The thing in the crib is a spindly thing. It’s a splotchy pink. Bits of waxy white cling to its tissue-paper skin so pale that she can see the network of blue veins pulsing near the surface. Wisps of colorless hair sprout from its misshapen head.

Its gummy little mouth works at the air, smacking and grunting and searching for something to latch onto. It doesn’t cry, not really, but its breathing is thick and wet, snorting softly like a piglet.

There’s no barb of motherly love at the sight of it. She feels something else, something she can’t voice to anyone. Something she can barely voice to herself, the Emma she used to be, tucked away and small inside her, winnowed down to almost nothing now.

She knows she will have to hold it. She’ll have to press its lumpy head to her breast and let that wet, pink mouth latch onto her. It would feed from her, drain her, cling to her as it had during the months she held it safe inside her body.

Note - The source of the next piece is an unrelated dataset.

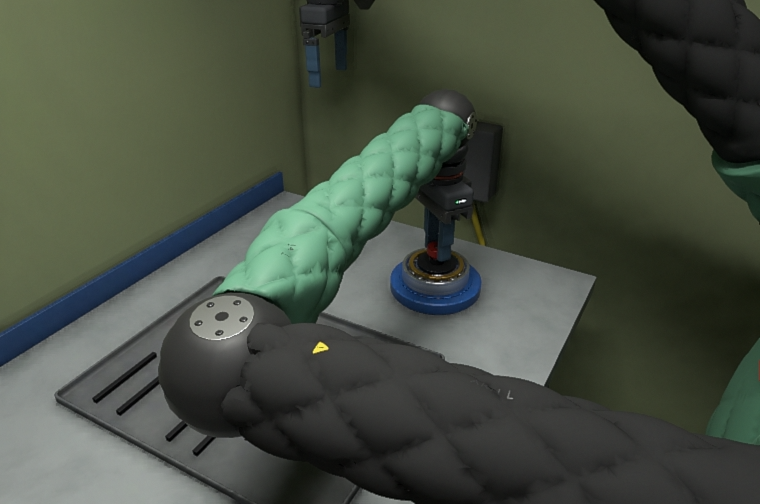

She sees her life then: the totality of it stretched out from this moment to some indefinable future. More babies, more spindly things grown from her body. Things curled in the darkness of her, feeding off her while she struggles to replace what’s lost. While she feeds on rare meat still steaming from the butchering. Her own body whittled down, worn down until she’s a bloodless husk.

The nurse reaches into the crib and lifts it up, hands it to Emma. Emma feels rippling and churning of the water, and then the surface breaks. She takes her baby. Something wraps around her, pulling her under.